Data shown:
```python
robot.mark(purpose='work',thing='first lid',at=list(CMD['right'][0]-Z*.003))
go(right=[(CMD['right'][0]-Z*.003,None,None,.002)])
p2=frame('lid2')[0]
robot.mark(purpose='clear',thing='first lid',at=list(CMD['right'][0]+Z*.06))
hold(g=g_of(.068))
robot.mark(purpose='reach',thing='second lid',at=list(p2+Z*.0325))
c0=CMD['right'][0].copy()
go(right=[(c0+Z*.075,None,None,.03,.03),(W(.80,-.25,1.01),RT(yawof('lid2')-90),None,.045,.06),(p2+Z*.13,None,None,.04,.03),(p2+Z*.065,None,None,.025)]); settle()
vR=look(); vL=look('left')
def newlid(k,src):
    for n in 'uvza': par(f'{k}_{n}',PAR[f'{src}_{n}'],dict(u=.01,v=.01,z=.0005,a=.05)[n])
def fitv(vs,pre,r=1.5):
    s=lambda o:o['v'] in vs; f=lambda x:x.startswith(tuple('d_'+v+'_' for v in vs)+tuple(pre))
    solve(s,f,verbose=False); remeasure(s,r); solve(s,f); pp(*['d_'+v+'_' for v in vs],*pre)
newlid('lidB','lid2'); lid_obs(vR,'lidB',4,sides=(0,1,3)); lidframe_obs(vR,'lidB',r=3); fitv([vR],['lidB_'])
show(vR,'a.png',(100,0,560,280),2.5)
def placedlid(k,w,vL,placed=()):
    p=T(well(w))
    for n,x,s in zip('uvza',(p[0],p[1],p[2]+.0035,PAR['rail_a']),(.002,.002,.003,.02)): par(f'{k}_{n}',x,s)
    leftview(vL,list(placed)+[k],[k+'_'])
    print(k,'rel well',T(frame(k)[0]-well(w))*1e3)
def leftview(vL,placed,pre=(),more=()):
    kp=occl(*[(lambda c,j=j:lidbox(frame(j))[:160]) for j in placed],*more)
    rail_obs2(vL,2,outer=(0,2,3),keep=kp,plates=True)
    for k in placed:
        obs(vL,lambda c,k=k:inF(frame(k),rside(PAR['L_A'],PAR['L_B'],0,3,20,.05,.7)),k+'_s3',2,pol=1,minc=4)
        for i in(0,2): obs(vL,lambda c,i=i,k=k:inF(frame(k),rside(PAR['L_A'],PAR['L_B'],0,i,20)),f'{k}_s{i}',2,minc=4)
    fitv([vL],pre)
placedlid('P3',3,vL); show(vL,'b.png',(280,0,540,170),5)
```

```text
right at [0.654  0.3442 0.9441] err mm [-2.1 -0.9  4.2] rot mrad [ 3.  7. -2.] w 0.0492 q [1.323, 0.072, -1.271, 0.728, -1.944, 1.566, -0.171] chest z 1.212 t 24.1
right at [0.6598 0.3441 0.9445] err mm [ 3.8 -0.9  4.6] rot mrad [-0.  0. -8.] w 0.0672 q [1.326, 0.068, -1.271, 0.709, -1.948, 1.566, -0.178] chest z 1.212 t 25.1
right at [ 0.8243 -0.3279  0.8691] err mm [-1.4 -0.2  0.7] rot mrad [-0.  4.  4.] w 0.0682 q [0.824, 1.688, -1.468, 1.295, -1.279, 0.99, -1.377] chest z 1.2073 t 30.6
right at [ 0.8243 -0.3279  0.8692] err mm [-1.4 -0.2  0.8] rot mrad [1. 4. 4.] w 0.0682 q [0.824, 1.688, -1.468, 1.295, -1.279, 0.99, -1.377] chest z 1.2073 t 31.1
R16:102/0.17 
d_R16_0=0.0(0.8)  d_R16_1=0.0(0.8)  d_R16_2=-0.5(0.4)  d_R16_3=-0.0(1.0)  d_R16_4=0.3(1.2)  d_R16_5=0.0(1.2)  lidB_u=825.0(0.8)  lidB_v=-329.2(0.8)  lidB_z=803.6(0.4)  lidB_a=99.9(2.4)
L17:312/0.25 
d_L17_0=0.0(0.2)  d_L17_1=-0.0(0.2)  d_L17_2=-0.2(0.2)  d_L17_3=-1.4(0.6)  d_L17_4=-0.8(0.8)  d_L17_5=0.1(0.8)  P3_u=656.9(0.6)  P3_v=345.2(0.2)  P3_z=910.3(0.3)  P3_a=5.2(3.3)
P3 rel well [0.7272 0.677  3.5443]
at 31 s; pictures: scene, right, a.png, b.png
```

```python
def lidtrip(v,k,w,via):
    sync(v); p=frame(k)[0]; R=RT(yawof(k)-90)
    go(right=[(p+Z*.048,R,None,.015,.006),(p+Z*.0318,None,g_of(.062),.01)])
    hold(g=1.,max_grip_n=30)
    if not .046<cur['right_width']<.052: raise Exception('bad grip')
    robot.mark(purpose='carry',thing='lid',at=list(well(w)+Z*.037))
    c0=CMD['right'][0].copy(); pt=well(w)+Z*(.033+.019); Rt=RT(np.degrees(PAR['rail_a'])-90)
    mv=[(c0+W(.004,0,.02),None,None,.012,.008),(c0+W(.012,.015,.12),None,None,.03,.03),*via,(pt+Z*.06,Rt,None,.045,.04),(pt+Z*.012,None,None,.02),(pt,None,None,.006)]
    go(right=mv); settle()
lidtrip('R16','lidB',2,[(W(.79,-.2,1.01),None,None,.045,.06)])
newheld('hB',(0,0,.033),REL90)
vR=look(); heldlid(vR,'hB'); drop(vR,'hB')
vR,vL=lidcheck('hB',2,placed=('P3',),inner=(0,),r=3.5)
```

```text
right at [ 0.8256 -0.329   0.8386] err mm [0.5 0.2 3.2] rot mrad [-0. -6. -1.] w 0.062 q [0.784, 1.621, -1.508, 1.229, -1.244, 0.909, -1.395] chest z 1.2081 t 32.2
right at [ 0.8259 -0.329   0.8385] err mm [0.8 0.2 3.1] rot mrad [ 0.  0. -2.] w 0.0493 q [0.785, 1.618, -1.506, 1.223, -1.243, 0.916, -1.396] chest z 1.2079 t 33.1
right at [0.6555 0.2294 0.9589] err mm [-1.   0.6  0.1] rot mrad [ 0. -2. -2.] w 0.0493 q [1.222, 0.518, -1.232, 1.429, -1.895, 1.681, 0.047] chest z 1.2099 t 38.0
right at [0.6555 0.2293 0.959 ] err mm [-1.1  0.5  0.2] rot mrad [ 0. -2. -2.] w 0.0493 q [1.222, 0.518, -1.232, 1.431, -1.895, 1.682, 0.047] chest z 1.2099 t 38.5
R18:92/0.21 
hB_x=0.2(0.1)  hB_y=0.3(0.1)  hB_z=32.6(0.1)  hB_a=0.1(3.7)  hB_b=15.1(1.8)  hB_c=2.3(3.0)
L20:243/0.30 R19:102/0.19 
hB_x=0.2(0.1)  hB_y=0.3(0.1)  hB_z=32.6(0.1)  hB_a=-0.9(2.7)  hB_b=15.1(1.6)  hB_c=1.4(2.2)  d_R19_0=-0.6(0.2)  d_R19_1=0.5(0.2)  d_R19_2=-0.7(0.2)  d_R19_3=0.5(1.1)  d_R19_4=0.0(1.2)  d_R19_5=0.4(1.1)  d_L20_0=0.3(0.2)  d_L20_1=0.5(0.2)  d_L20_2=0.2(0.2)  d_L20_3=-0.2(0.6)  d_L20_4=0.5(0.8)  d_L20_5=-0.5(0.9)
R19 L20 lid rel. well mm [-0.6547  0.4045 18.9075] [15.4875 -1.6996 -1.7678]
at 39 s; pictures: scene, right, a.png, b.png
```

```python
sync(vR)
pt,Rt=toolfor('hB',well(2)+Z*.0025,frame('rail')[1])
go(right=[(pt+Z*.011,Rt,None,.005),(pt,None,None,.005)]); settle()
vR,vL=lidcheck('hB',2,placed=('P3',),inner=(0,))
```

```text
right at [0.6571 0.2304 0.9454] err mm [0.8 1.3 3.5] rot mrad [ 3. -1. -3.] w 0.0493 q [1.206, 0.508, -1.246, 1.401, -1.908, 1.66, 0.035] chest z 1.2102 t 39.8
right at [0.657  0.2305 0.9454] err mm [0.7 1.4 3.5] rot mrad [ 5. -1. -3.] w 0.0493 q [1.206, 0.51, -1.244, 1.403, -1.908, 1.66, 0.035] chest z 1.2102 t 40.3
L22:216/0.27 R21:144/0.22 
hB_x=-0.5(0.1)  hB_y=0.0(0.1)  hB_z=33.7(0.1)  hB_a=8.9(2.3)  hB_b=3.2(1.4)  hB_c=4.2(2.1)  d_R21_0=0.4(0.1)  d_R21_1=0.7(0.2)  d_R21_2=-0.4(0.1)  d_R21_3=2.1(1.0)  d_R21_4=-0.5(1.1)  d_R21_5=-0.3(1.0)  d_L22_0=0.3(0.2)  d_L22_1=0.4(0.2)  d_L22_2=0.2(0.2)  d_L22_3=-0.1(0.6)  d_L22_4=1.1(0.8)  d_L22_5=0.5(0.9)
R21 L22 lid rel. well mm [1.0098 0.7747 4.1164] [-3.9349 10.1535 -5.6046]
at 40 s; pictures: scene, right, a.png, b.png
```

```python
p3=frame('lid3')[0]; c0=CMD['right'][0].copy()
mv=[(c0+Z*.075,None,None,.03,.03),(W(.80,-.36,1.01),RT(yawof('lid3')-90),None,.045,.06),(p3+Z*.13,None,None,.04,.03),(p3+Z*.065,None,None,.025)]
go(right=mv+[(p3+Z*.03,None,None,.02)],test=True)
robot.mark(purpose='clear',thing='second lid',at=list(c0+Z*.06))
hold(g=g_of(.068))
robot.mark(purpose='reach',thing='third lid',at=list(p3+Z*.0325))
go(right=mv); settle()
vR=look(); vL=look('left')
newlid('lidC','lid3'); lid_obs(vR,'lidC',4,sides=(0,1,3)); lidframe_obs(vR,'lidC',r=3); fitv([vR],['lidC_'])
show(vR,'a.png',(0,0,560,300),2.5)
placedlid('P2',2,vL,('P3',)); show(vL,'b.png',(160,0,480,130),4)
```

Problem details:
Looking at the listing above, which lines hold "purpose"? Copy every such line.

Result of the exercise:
robot.mark(purpose='work',thing='first lid',at=list(CMD['right'][0]-Z*.003))
robot.mark(purpose='clear',thing='first lid',at=list(CMD['right'][0]+Z*.06))
robot.mark(purpose='reach',thing='second lid',at=list(p2+Z*.0325))
    robot.mark(purpose='carry',thing='lid',at=list(well(w)+Z*.037))
robot.mark(purpose='clear',thing='second lid',at=list(c0+Z*.06))
robot.mark(purpose='reach',thing='third lid',at=list(p3+Z*.0325))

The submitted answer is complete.